O Princípio de Pareto e as mudanças do Governo


Sem surpresa, os anúncios de mudanças sectoriais que têm sido feitos pelo Governo são sucedidos por uma série de críticas, a generalidade delas no mesmo sentido. É normal, faz parte da vida em democracia. Algumas críticas serão mais pertinentes e certeiras do que outras. Muitas decorrem do velho princípio, também comum em democracia: tudo o que o campo político adversário faz é mal feito e pretende apenas ser um “ataque” a isto ou àquilo. Outras ainda partem de uma leitura parcelar e apressada das mudanças propostas, muitas vezes com base no título de uma notícia ou na inabilidade de comunicação do Governo.
Nas últimas semanas assistimos a esse fenómeno comum acerca das propostas de mudança nas leis do trabalho e nas regras da imigração.
Em todas elas, o foco principal das críticas incidiu sobre aspetos reduzidos e pouco centrais de tudo o que está em causa em cada um desses dossiês.
No caso das leis do trabalho, a indignação centrou-se primeiro nas alterações ao luto gestacional e logo depois nos direitos relacionados com a amamentação.
Nas leis da imigração, o centro da polémica esteve nas regras do reagrupamento familiar — que acabaram por ser chumbadas pelo Tribunal Constitucional.
A propósito de tudo isto lembrei-me do Princípio de Pareto, que nos diz que a maioria dos efeitos (80%) é produzido por um número reduzido de causas ou factores (20%).
O economista italiano Vilfredo Pareto notou pela primeira vez esta relação sobre a riqueza no seu país: 80% era possuída por 20% da população.
Desde então, o seu princípio já teve mil e uma adaptações: gastamos 80% do tempo a tratar de assuntos que têm 20% de importância; 80% das receitas são obtidas com 20% dos clientes; 80% do emprego é criado por 20% das empresas; 80% do IRS é pago por 20% das famílias e por aí fora.
Claro que os números 80/20 não são mágicos nem são aqui o importante, mas sim a ideia de que uma pequena parcela das causas gera uma larga fatia dos efeitos.
Sem desprezar o impacto nas vidas das pessoas diretamente envolvidas, os direitos da amamentação e do luto gestacional não são o mais importante na reforma laboral nem é da sua alteração que resultará uma economia mais dinâmica; e o reagrupamento familiar é uma parcela muito pequena do aumento descontrolado do número de imigrantes.
Para além do escrutínio público e das críticas fundamentadas, o Governo sabe que vai enfrentar resistências de corporações, interesses instalados, opositores políticos e partes interessadas em cada mudança que queira fazer.
O que se está a passar com as mudanças propostas para a Fundação da Ciência e Tecnologia é, a esse nível, muito ilustrativo.
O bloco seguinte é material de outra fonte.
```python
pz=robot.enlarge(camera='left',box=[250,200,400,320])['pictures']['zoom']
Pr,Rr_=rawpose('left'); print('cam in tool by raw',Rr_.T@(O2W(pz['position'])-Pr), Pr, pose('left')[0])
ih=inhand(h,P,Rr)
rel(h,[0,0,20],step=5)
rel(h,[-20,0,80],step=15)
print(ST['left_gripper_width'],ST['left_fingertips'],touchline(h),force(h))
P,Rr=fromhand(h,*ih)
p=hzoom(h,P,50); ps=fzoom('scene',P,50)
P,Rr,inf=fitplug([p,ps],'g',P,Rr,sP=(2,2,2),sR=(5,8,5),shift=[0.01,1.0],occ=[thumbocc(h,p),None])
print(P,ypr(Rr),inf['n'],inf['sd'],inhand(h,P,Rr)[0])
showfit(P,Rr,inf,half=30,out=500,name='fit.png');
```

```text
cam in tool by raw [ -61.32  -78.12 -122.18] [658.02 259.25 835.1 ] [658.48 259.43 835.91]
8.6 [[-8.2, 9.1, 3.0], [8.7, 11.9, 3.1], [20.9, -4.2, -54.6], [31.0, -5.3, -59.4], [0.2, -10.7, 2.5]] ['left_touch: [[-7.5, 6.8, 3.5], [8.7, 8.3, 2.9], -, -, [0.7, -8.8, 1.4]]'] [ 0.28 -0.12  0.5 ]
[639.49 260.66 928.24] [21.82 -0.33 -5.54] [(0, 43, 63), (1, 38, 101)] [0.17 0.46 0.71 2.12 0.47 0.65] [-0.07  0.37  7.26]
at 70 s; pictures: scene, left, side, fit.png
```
Durante décadas, a FCT era um exemplo de mau funcionamento, de atrasos no pagamento de bolsas e de geração de instabilidade na vida dos bolseiros. Perdeu-se a conta aos concursos impugnados, criticados ou polémicos e muitas das denúncias desse caos vinham precisamente dos cientistas e de organizações que dizem representá-los. Agora que o Governo apresenta uma mudança da organização, são essas mesmas vozes que se opõem e defendem o status quo.
O Governo sabe também que uma boa parte das reformas se ganham ou perdem na opinião pública e na forma como a mediana sociológica do país as entender.
Por fim, o Governo não desconhece que as tentativas de mudança causam desgaste político imediato em nome de um eventual reconhecimento futuro — se as mudanças foram efetivas e eficazes.
Se se perder nos aspetos que geram 95% do desgaste apesar de terem apenas 5% de importância de cada dossier, rapidamente o Governo vai perder o foco e em pouco tempo estará ocupado a apagar fogos e a fazer a gestão de danos das pequenas polémicas públicas.
Se está disponível para assumir o custo das mudanças, então que se concentre em assuntos estruturais que podem fazer mesmo a diferença.